Selain itu, kesepakatan dagang yang terlalu terbuka dapat melemahkan kebijakan hilirisasi yang telah lama dibangun oleh Indonesia. Sejak tahun 2020, Indonesia secara konsisten mendorong pengolahan mineral di dalam negeri, sesuai dengan amanat Undang-Undang (UU) Nomor 3 Tahun 2020 tentang Pertambangan Mineral dan Batu Bara.
Prof. Mailinda juga menyoroti opsi diplomatik yang mungkin ditempuh, yaitu menghidupkan kembali Perjanjian Kerangka Kerja Perdagangan dan Investasi (TIFA) dengan AS. Namun, kesepakatan semacam itu hampir pasti akan menyertakan tuntutan akses lebih besar bagi AS terhadap mineral penting Indonesia. Tanda-tanda ini sudah terlihat dalam pembicaraan perdagangan terbaru, di mana Indonesia menunjukkan kesediaan untuk memperdalam kerja sama dalam rantai pasokan mineral penting.
Reformasi Legislatif dan Regulasi: Kebutuhan untuk Akses Pasar yang Lebih Luas
Kerangka hukum Indonesia saat ini melarang ekspor bijih mineral mentah. Oleh karena itu, setiap kesepakatan yang membuka akses lebih besar bagi AS kemungkinan memerlukan reformasi legislatif dan regulasi yang signifikan. Jika AS mendorong liberalisasi pasar secara luas di sektor ini, Indonesia harus siap melakukan perubahan struktural kebijakan, bukan sekadar memberikan komitmen diplomatik.
Dunia usaha memerlukan kepastian dalam perdagangan. Ketidakpastian dari kebijakan AS terus berlanjut, banyak negara, termasuk Indonesia, bisa terdorong untuk memperkuat perdagangan kawasan. Jika tren ini terus berkembang, dunia bisa bergerak menjauh dari kerja sama global menuju sistem di mana hanya kelompok-kelompok negara tertentu yang saling terhubung.
Prof. Mailinda menekankan pentingnya bagi Indonesia untuk mempertimbangkan secara matang setiap langkah yang diambil dalam menghadapi tekanan dari AS. Strategi yang tepat akan memungkinkan Indonesia untuk memanfaatkan potensi sumber daya alamnya secara optimal, sambil tetap menjaga kepentingan nasional dan stabilitas ekonomi.

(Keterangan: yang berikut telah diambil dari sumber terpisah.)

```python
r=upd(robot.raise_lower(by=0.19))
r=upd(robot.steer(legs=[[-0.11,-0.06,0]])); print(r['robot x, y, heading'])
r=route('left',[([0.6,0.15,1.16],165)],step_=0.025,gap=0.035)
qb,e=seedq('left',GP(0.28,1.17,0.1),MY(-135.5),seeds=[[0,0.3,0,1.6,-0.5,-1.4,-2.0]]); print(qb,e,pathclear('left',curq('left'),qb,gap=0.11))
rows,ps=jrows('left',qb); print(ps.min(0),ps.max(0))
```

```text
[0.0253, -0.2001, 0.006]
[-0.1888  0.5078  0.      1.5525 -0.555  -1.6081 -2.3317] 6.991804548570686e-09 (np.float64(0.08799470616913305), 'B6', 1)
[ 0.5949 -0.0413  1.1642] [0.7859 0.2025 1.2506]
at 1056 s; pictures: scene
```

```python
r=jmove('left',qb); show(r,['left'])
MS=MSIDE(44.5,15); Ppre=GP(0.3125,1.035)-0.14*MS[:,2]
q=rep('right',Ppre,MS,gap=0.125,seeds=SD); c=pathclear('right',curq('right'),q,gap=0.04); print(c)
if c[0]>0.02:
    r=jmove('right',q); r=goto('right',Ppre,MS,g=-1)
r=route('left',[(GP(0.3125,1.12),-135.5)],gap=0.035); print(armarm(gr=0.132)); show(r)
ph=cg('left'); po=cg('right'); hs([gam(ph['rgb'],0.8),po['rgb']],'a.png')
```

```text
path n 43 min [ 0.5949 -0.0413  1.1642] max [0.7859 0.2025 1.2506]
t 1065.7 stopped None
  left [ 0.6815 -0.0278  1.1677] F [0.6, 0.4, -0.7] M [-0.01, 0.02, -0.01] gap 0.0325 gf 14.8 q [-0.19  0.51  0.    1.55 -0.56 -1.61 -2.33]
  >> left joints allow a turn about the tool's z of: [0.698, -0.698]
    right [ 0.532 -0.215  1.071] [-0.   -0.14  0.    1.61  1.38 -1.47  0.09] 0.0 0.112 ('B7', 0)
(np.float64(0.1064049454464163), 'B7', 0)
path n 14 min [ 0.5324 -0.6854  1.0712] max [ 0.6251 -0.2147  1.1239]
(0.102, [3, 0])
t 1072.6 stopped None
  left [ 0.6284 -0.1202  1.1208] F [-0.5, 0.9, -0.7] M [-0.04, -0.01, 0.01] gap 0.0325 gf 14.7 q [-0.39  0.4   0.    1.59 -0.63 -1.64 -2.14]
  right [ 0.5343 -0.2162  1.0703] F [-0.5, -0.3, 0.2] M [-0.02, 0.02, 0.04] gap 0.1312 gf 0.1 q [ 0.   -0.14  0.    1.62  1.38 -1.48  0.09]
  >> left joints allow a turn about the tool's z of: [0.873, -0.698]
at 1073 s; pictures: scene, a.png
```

Dalam menghadapi dinamika perdagangan global yang terus berubah, Indonesia perlu mengambil langkah-langkah strategis untuk melindungi kepentingan nasionalnya. Pemanfaatan sumber daya alam seperti nikel sebagai alat tawar dapat menjadi salah satu opsi yang patut dipertimbangkan, namun dengan perhitungan yang cermat dan mitigasi risiko yang tepat.